"He said he must go to Africa in May, so now he must have started—and our wedding was on May-day. Now it's the last of May; he must be there. He might be obliged to bide in that country a whole month—maybe two. It's so far away, and his letters take so long to come! Doctor, are they fighting there now? Sometimes I wake in the night and think what if he should die away off there in that far place—"
"No, no. That's done. Not fighting, thank God. Rest your heart in peace. Now, after I'm gone, don't stay up here alone too much. I'm a physician, and I know what's best for you."
She took the now soundly sleeping child from the doctor's arms and laid him on the bed in the canvas room. The day had been warm, and the fire was out in the great fireplace; the evening wind, light and cool, laden with sweet odors, swept through the cabin.

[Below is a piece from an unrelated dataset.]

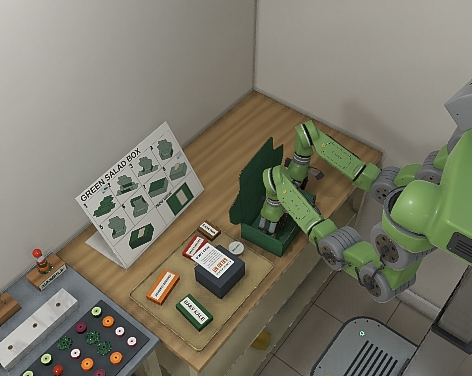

They talked late that night of Hoyle and his future, but never a word more of David. The old man thought he now understood her feeling, and respected it. She certainly had a right to one small weakness, this strong fair creature of the hills. Her husband must release himself from his absorbing cares and return simply for love of her—not at the call of his baby's wail.
So the doctor and his diminutive namesake drove contentedly away next morning in the great covered wagon, and Cassandra, standing by her mother's door, smiled and lifted her baby for one last embrace from his loving little uncle.
"I'm goin' to grow a big man, an' I'll teach him to make pictures—big ones," he called back.
"Yas, you'll do a heap. You bettah watch out to be right good and peart; that's what you bettah do."
David, not unmindful of affairs on the far-away mountain side, made it quite worth the while of the two cousins to stay on with the widow and run the small farm under Cassandra's directions, and she found herself fully occupied. She wrote David all the details: when and where things were planted—how the vines he had set on the hill slope were growing—how the pink rose he had brought from Hoke Belew's and planted by their threshold had grown to the top of the door, and had three sweet blossoms. She had shaken the petals of one between the pages of her letter on May-day, and sent it to remind him, she said.
Nearly a month later than he had intended to sail, David left England, overwhelmed with many small matters which seemed so great to his mother and sister, and burdened with duties imposed upon him by the realization that he had come into the possession of enormous wealth, more than he could comprehendingly estimate; and that he was now setting out to secure and prevent the loss of possibly double what he already possessed.